Why Burr's Treason Trial Is Relevant Today
Over the course of a year and a half, from the summer of 1805 to the winter of 1807, Aaron Burr traversed the Ohio and Mississippi River country talking up plans for land development, canal building, and banking starts. His comrades were leading state and national political figures, some going back to his Revolutionary War service days, others friends acquired when he was attorney general of New York, a senator from that state, and vice president of the United States. His political enemies, and they were legion, suspected that Burr had other plans, some as grandiose as invading Spanish Florida, Texas or Mexico. Worse, whispers abounded that he wanted to sever the western potion of the country from the eastern states. Certainly Burr’s correspondence with James Wilkinson, highest ranking officer in the U.S. Army and acting military governor of Northern Louisiana Territory could be read as plans for a filibustering expedition.

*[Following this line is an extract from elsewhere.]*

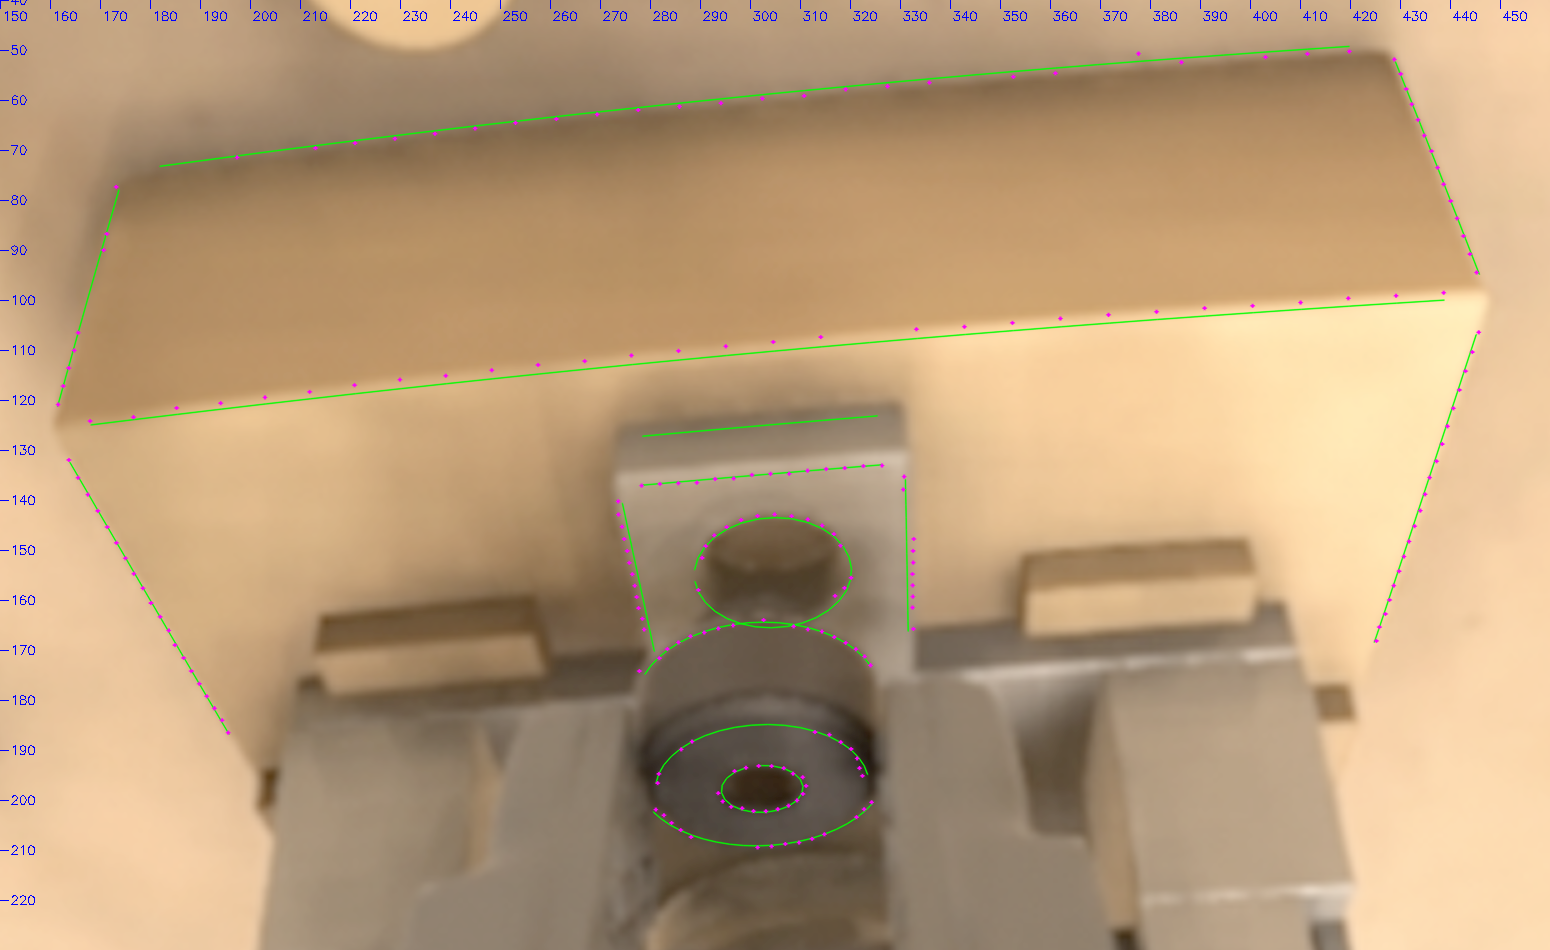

Thomas Jefferson’s response to these tales was at first cautious and disbelieving, and then high-handed and illegitimate. Jefferson had little use for his vice president after Burr appeared to court Federalist support in the 1800-1801 election crisis. Running on Jefferson’s ticket, Burr received the same number of electoral votes. When the question went to the Congress, Burr never publically announced his intentions, and Jefferson read Burr’s tepid private pledges of support as disloyalty. As Jefferson later wrote, Burr seemed a “a crooked gun...whose aim or shot you could never be sure of.”
On October 22, 1806, Jefferson called one of his infrequent full cabinet meetings. Its subject was Burr. But no action was taken. On the 24th of October, after another meeting with his cabinet, he ordered that letters go to the governors of the western states and the territory of Mississippi warning of unrest, and the next day he sent John Graham, secretary of the southern Louisiana Territory, to dog Burr’s steps. Graham would thereafter replace Wilkinson as civil governor of northern Louisiana–a reward for prospective services.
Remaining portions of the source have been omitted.